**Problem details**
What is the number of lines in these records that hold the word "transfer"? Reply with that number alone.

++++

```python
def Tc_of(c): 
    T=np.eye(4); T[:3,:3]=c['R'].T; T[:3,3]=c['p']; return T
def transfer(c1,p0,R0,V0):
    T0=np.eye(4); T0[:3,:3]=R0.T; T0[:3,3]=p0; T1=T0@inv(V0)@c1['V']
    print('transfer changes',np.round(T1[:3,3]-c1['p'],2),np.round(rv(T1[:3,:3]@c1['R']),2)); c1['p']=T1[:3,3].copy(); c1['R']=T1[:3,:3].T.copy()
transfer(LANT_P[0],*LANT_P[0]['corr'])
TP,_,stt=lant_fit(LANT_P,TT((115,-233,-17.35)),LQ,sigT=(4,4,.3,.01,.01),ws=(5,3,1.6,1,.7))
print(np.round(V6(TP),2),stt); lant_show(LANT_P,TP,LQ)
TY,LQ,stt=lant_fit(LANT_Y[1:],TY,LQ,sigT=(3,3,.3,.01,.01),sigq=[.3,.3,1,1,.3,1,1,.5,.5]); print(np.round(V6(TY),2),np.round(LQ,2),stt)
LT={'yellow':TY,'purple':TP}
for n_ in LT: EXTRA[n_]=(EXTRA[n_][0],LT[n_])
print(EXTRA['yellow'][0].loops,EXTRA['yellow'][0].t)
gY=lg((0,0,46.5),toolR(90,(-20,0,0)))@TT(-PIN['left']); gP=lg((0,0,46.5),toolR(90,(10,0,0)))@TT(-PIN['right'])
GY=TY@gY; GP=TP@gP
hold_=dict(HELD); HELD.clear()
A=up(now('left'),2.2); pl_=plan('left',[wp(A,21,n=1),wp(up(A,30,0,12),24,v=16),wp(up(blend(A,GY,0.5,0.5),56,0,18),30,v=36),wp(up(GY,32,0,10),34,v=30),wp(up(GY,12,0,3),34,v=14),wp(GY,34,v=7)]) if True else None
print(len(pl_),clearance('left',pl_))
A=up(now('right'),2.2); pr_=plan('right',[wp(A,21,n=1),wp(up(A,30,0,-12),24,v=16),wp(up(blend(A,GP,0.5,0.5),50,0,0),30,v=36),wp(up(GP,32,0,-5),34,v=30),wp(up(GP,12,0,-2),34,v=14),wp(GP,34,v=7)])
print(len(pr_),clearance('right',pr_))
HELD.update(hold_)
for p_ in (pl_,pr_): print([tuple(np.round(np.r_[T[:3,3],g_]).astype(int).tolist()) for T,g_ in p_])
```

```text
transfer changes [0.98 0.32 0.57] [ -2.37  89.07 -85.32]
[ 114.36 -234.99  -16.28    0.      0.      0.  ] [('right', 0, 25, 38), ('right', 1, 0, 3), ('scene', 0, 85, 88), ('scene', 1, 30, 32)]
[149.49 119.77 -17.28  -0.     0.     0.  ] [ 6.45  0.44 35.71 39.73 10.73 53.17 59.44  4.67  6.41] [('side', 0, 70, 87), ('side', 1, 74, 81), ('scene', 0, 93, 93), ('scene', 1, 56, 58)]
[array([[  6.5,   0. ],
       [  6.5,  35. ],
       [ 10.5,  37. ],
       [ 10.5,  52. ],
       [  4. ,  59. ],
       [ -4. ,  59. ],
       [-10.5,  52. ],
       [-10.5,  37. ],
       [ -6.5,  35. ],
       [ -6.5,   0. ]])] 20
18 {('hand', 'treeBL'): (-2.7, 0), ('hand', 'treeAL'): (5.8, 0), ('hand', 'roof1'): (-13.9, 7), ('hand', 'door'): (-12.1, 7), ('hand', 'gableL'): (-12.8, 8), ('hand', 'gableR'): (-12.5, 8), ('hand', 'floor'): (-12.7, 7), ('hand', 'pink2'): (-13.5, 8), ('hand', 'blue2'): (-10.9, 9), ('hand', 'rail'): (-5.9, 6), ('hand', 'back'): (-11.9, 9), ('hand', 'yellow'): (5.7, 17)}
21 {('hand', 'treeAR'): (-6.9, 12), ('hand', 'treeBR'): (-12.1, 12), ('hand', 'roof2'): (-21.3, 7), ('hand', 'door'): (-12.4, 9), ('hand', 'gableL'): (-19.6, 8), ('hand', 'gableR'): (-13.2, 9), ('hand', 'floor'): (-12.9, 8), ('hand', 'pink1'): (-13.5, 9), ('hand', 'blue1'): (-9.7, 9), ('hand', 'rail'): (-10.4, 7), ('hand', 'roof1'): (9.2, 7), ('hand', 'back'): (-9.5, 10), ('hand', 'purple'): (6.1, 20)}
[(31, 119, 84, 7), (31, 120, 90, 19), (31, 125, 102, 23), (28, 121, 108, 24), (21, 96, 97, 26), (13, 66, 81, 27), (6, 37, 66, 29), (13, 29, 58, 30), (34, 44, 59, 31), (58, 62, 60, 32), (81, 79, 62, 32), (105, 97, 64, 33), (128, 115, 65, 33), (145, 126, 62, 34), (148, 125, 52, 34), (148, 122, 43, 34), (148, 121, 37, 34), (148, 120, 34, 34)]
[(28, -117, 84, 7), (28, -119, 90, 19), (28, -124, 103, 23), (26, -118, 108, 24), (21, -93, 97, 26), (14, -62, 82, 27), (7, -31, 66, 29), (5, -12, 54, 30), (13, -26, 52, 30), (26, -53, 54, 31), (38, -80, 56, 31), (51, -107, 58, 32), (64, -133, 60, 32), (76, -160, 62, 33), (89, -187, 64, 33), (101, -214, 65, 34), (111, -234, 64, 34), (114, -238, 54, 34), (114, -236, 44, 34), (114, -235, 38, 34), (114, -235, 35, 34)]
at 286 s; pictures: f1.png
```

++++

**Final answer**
4